Feature

Big Questions: Angela Samata On Getting The World To Take Suicide Prevention Training

By Sarah Wishart, Creative Director 24 Dec 2018
Health

I first met Angela Samata during one of the many John Moores painting prize events in Liverpool I’ve attended, but I only realised the breadth of her incredible work on suicide prevention after watching her present the BBC One documentary ‘Life After Suicide’.

Nominated for a BAFTA and winner of a Mind Media Award, the programme showed Angela describing her own experience, and that of her children, after her partner took his own life 15 years ago. She travelled the length of the UK, talking to others who had experienced the same loss.

While the film encouraged discussion, it was the astonishing empathy shown for everyone featured that made it so special. The feeling that Angela was attempting to care for, not just the film crew and people being interviewed, but the audience at home too, made it resonate so specifically with me.

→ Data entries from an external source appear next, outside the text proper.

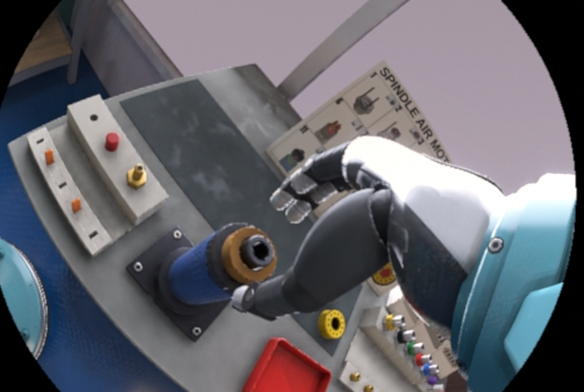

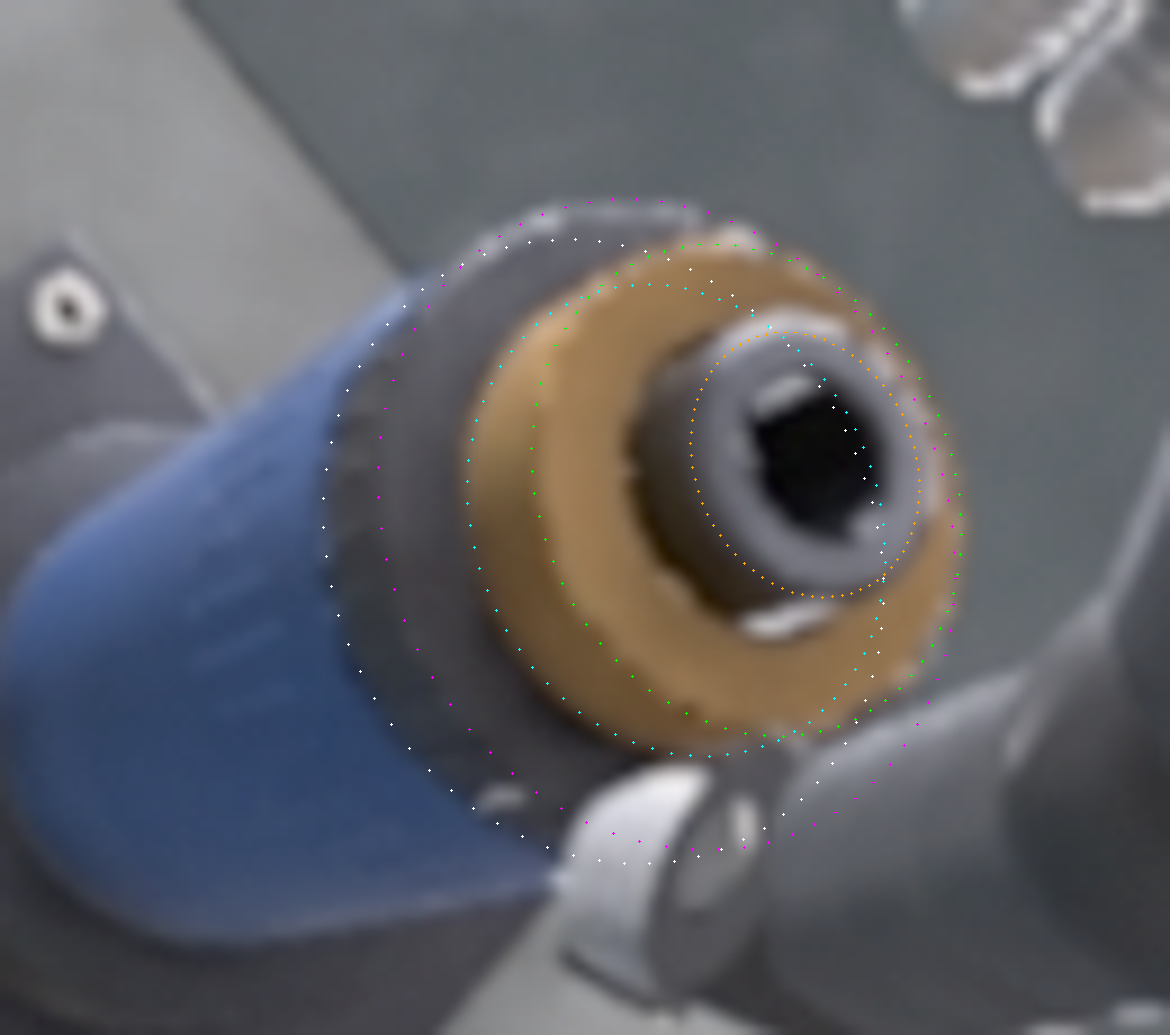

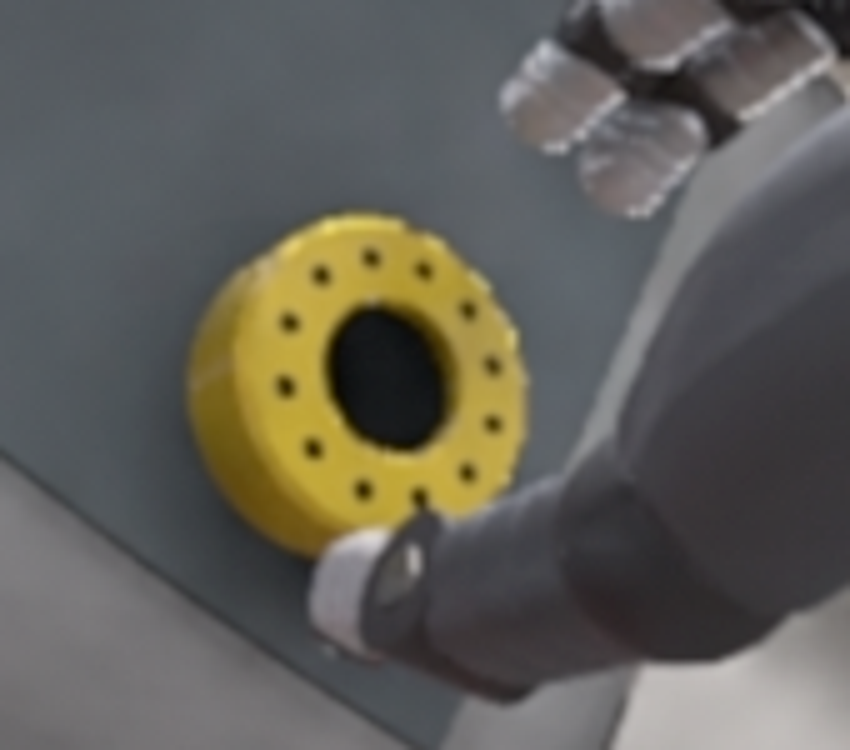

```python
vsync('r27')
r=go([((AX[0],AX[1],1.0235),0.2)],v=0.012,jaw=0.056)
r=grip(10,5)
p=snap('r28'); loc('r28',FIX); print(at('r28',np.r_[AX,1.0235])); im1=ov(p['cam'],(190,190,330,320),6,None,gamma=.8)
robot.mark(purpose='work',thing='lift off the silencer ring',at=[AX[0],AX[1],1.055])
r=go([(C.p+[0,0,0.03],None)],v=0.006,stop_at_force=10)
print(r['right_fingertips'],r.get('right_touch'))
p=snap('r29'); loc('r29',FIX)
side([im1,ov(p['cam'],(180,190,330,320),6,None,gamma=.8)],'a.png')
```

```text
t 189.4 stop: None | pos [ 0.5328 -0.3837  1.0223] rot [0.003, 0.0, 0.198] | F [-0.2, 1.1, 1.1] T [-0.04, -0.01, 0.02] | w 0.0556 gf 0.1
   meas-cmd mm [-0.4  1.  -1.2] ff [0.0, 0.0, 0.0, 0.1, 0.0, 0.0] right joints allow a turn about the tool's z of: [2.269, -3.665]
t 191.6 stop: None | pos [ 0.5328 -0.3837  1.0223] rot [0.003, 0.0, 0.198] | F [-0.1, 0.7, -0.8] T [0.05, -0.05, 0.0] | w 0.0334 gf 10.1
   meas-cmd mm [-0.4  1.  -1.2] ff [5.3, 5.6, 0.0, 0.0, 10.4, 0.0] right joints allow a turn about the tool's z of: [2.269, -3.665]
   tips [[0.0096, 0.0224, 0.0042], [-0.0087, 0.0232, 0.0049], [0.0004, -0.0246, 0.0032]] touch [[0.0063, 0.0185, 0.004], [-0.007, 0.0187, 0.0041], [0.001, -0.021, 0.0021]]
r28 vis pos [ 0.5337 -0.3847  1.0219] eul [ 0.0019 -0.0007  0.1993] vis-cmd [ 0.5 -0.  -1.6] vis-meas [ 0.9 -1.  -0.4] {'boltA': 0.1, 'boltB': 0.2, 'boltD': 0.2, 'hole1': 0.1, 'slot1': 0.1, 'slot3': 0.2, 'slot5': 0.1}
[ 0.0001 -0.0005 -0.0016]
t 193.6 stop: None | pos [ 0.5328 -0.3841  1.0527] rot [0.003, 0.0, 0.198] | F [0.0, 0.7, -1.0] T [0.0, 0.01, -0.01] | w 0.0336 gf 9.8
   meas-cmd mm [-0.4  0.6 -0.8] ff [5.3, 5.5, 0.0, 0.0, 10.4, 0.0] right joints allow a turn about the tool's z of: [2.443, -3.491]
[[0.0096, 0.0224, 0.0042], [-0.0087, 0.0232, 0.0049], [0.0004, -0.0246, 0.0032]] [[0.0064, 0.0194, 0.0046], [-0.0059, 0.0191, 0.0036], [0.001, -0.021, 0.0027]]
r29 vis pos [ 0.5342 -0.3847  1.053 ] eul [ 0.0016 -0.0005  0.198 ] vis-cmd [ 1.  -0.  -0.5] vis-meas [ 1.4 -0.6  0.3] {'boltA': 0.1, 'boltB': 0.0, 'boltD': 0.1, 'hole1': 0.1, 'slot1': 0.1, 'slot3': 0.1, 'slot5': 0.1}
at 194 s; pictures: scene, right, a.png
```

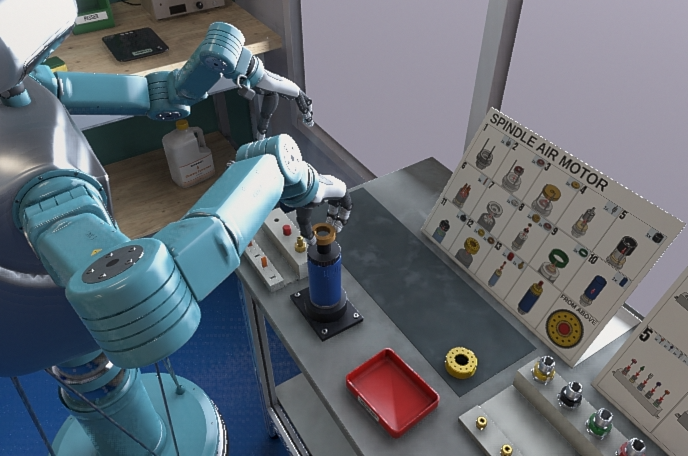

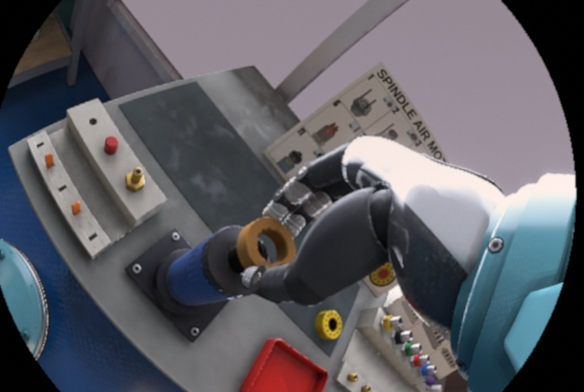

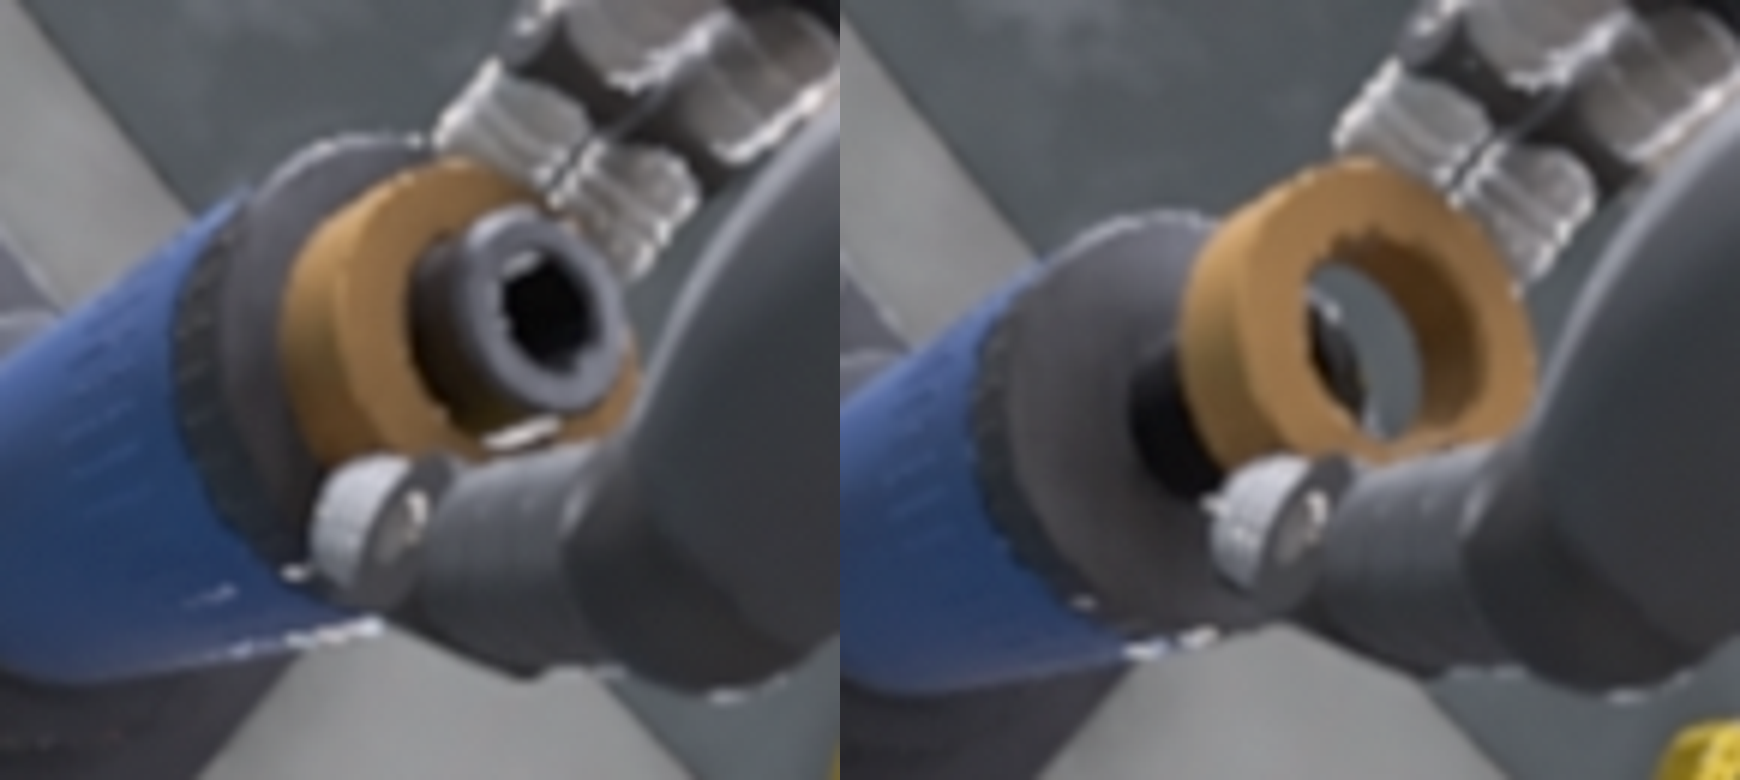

Her kindness and frankness around her own experience made the programme into an incredible exploration of mental health issues, challenging the stigma of suicide. The documentary was aired as part of the BBC’s Mental Health Season #InTheMind and was watched by more than 4.5 million viewers worldwide.

In 2016, she was named the Merseyside Woman of the Year and given an honorary fellowship by Liverpool John Moores University. This well-deserved recognition followed her work on the documentary and co-authoring the NHS70’s award-winning #SeeSaySignpost training, to help us all play a more effective role in suicide prevention.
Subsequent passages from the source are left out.